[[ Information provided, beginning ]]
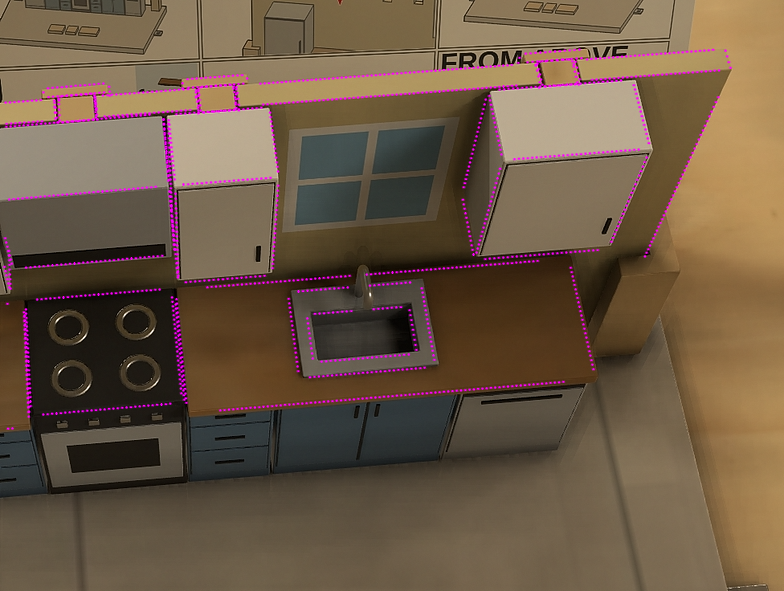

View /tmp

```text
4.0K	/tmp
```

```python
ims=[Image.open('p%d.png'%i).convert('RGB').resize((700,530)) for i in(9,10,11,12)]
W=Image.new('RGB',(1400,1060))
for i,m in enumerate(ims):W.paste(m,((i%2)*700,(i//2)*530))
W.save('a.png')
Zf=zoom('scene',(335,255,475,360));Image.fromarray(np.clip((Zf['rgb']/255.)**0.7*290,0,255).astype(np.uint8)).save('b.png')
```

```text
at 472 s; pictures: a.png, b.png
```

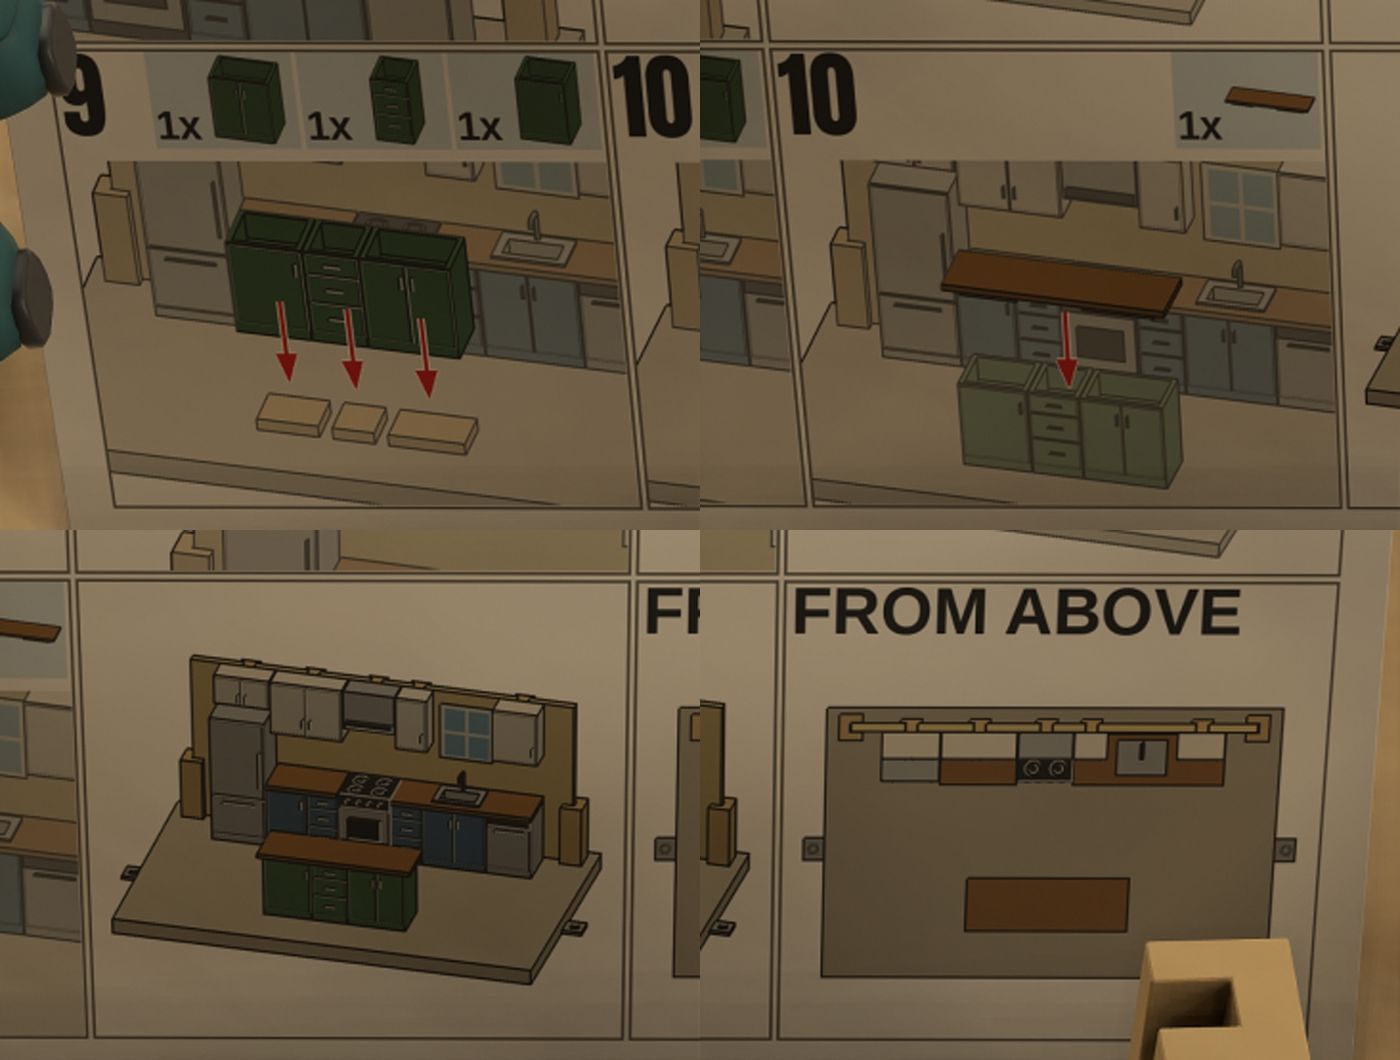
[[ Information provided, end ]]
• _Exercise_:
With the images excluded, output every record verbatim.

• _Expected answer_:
View /tmp

```text
4.0K	/tmp
```

```python
ims=[Image.open('p%d.png'%i).convert('RGB').resize((700,530)) for i in(9,10,11,12)]
W=Image.new('RGB',(1400,1060))
for i,m in enumerate(ims):W.paste(m,((i%2)*700,(i//2)*530))
W.save('a.png')
Zf=zoom('scene',(335,255,475,360));Image.fromarray(np.clip((Zf['rgb']/255.)**0.7*290,0,255).astype(np.uint8)).save('b.png')
```

```text
at 472 s; pictures: a.png, b.png
```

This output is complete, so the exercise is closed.